As we evolved, we started moving in one direction and collected all the main sensors at one of the ends (the end which got the most bumps), with the other four ends doing what the main-sensor end told them .. and so we developed arms and legs.

It is interesting to realise that every one of the 5 ends can "feel, hold and do things". The hands and feet feel, hold and do things with objects, and the mind feels (recognises, realises), holds (remembers), and does things with thoughts.

Inside our body, there are harder and softer parts, and sensitivity. I find the traditional ideas of earth, water and fire, a useful basic exercise to explore the inside shape and feel of the skin we are in. (Wind comes later with breathing.)

Firstly the five ends are earth, hard. The arms, legs and neck are softer with hard thin long things, covered with a sort of watery jello blubber. Then comes sheets of hardness: the hips, and the shoulders and rib cage; and then (very sensibly) the very softest area, protected in the middle.

And the whole thing feels warm, ... and where does it feel most warm? And how does your spine feel - does it feel hard? or soft? or warm? And it's not static, there's a lot of activity from chemical exchanges going on, a sense of excitement with different areas fermenting, bubbling and fizzing ... (the stomach digesting, the blood circulating and, i think it must be, the nervous system itself).

And there is a beating, and we know it comes from the heart, but i find it easy to feel as though the beating comes from the middle body and the belly. I'd love parents to ask their 2 to 10 yr. olds : "where do you feel the beating and where do you think it comes from?"

BREATHING
When i was young, i would lie on my back - be aware of my breathing, feel my whole body expanding and contracting - and feel at peace - and something more real and true than anything i was meant to be learning in school.

If i'd been asked, i'd have thought i breathed into and out of my belly, i don't know how i'd have explained the expansion and contraction, i never questioned it. When i was around 17 (after leaving school) i started reading. I discovered we have lungs pumped by a diaphragm.

The anatomical science is good to know, but we seem to have forgotten the subjective feeling which has been at the foundation of every warm-blooded animals self awareness, over at least 150 million years ... and i find the feeling of breathing into my whole body is a far more wholesome experience than the scientific truth.

After activity, when i'm out of breath, the air goes clearly to my chest and lungs, and it feels as though it passes through my neck. No animal or child could ever imagine the air goes first down the wind pipe and then back up into the lungs.

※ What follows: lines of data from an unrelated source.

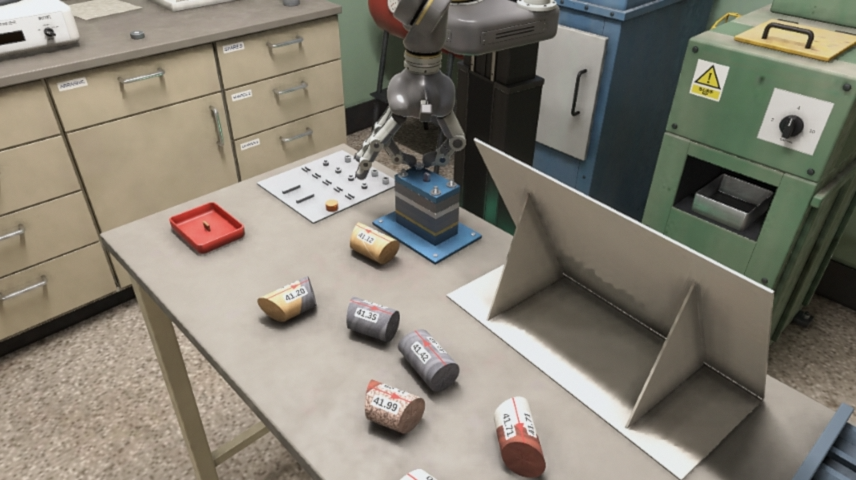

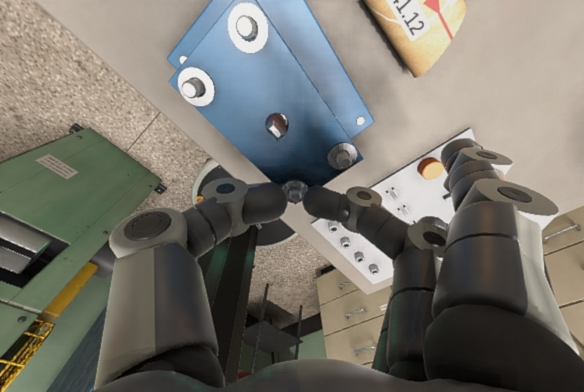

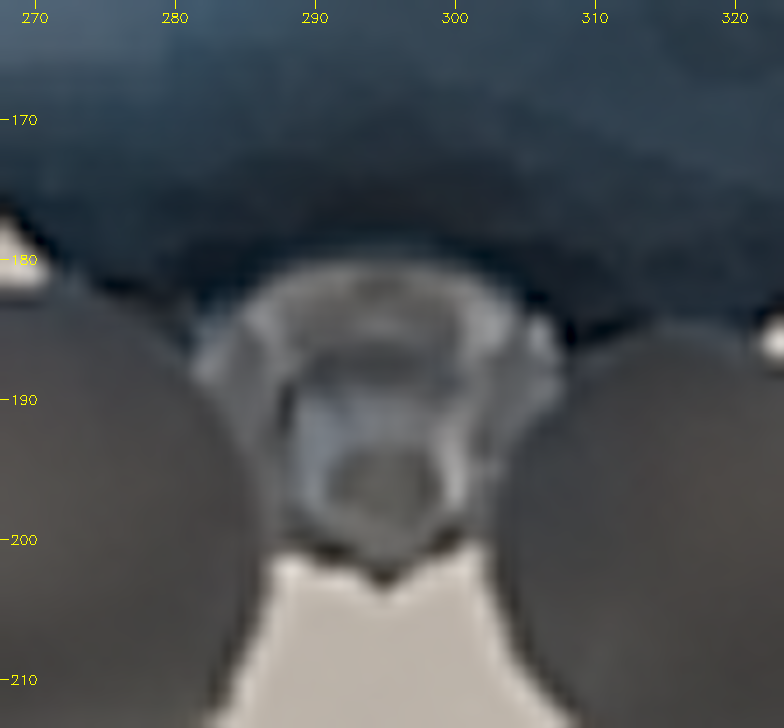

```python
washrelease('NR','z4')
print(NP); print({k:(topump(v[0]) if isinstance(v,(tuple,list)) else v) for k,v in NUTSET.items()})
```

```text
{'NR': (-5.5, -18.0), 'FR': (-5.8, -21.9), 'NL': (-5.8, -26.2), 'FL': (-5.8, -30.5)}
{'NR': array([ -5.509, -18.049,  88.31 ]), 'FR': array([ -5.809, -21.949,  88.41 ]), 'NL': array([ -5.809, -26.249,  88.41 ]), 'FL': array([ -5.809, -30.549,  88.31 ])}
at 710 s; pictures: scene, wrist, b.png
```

I'm speaking of a general need to be in touch with our feelings. Even if our feelings are irrational, to heal ourselves we must acknowledge them and work with them. It is scientifically irrational to believe i beathe into my belly and that the whole body expands and contracts. But that's how it feels.

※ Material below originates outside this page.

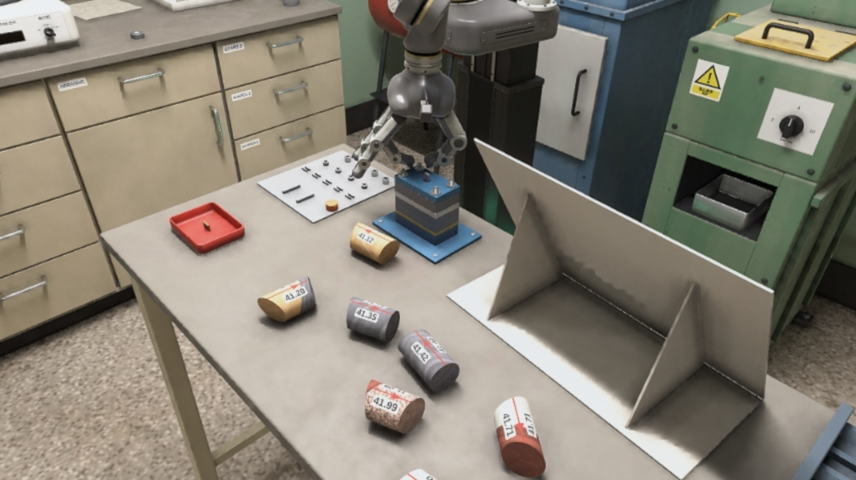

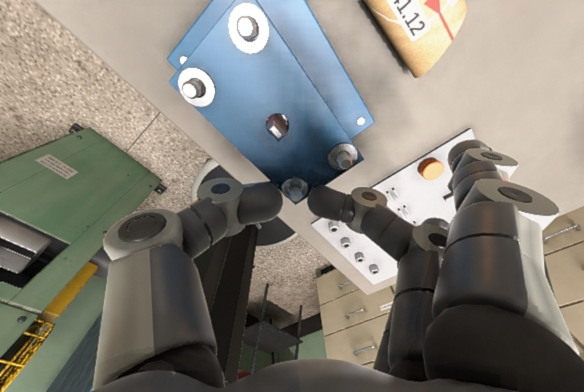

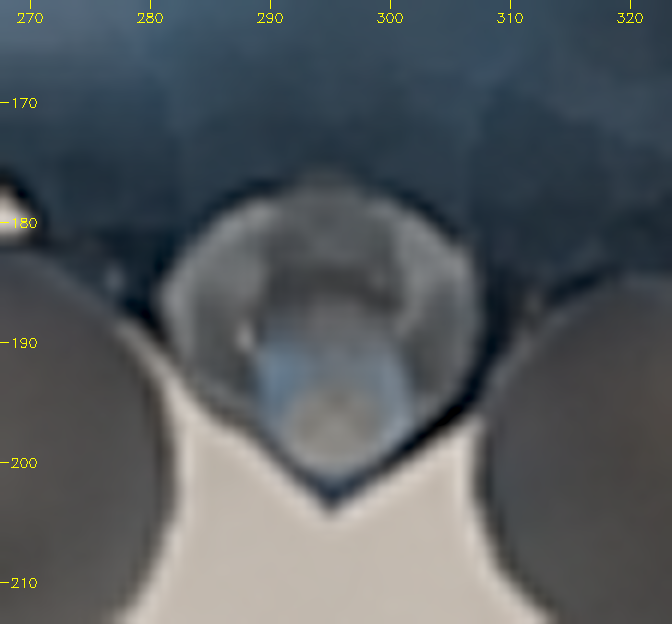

I would love parents now to ask their two to ten-year-olds: "when you breathe, where does the breath go in your body?"

When i started reading, i also discovered Buddhism. Religious texts and commentaries interested and distracted me for many years. But at some stage i picked up the Buddhist idea of "conscious i breathe in, letting go i breathe out". I still find this a very useful meditation idea. There are various ways to combine the breathing with being conscious and letting go. And though it may seem ideal to be consiousness and let go at the same time, it is effective to separate the two steps.

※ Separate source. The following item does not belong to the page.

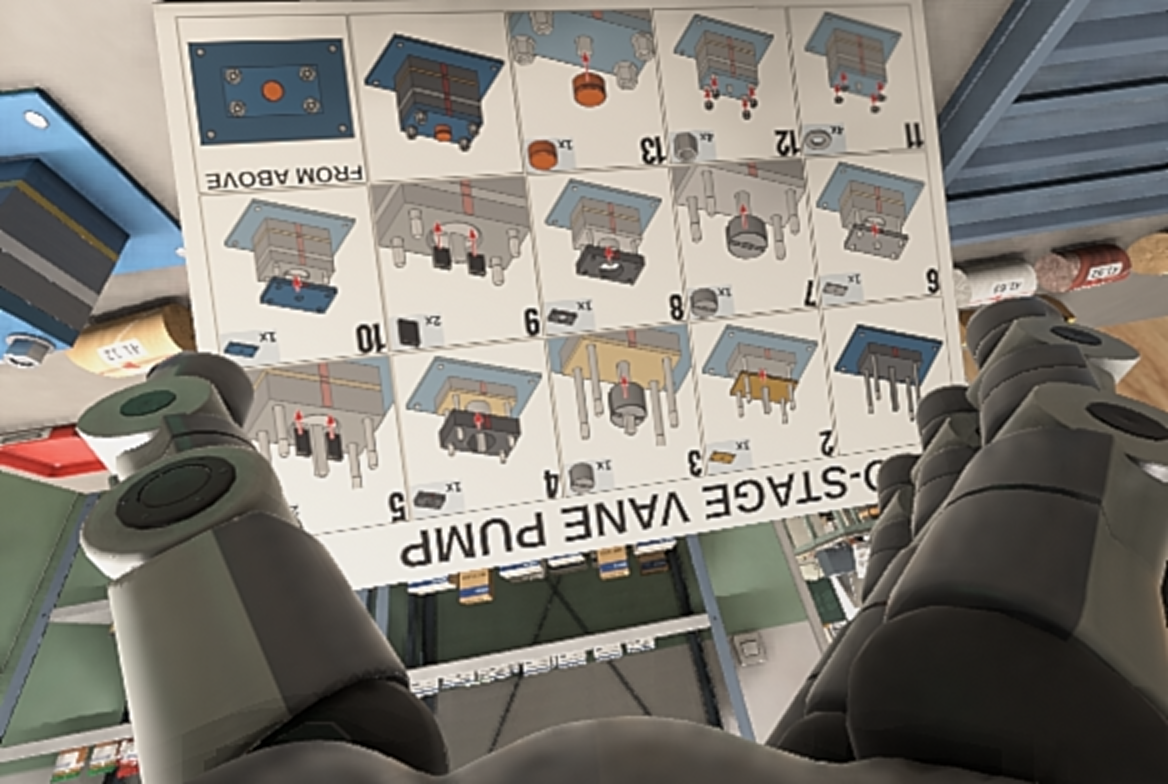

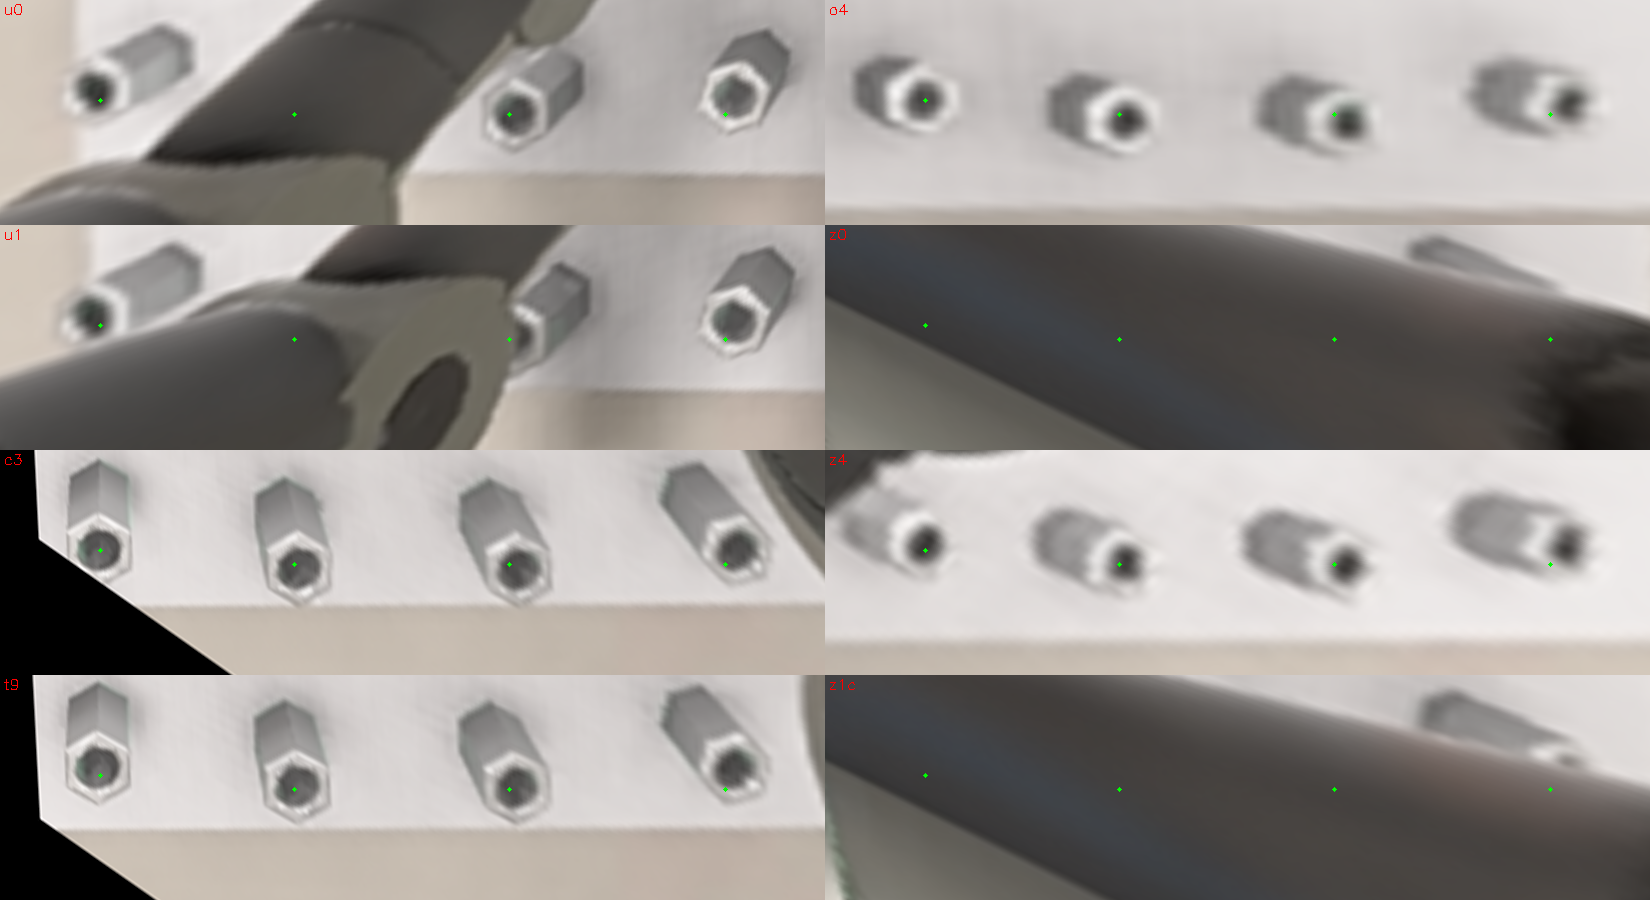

But as my basic practice, i find nothing has the purity of my experience when young. To recap: if i ignore everything i ever learnt about it, the sensation when breathing is that my whole body is minutely expanding and contracting, getting bigger and getting smaller.

Recently, since experimenting with smells, i would describe the feeling as filling up and emptying out. 'Filling up and emptying out', 'Conscious and letting go', 'Getting bigger and smaller' : I find all of these good and simple ways to feel whole inside my body. There is no reason to decide which is best, they are all good at different times.